Ser associativista ou estar em uma associação não garante o sucesso, mas a chance de alcançá-lo é muito maior

O ambiente corporativo no Brasil é alvo constante de reclamações dos empresários brasileiros. Mas observo que muitos desses estão à procura de uma solução mágica de prosperidade, esperando que os governantes diminuam a carga tributária ou proponham uma lei que beneficie seu segmento de atuação, que o dólar desvalorize quando precisar importar alguma matéria-prima ou produto, ou que valorize quando precisar exportar, por exemplo. E isso é um problema muito sério.

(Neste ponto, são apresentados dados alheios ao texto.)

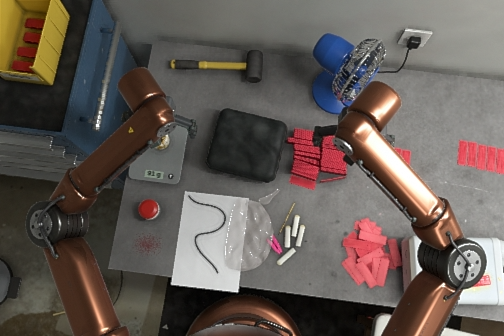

Divido o mundo empresarial em dois grupos: os empresários que vivem em um constante processo de vitimização, assim, se a empresa não vai bem, a culpa do insucesso é do governo, do mercado, da crise etc.

Por outro lado, temos os empresários que são protagonistas de seus negócios, buscando dentro das suas competências soluções para os desafios. Vítimas enxergam tudo como problema; protagonistas enxergam desafios. E isso com certeza faz toda a diferença na vida.

Mas como encarar os desafios? Para os empresários, sobretudo das pequenas e médias empresas, a saída é buscar se associar a agrupamentos, que podem ser no modelo de franquia, licenciamento de marca ou de associativismo. Independentemente do formato, sem dúvida nenhuma a junção de várias empresas em torno de um objetivo comum aumenta a possiblidade de êxito.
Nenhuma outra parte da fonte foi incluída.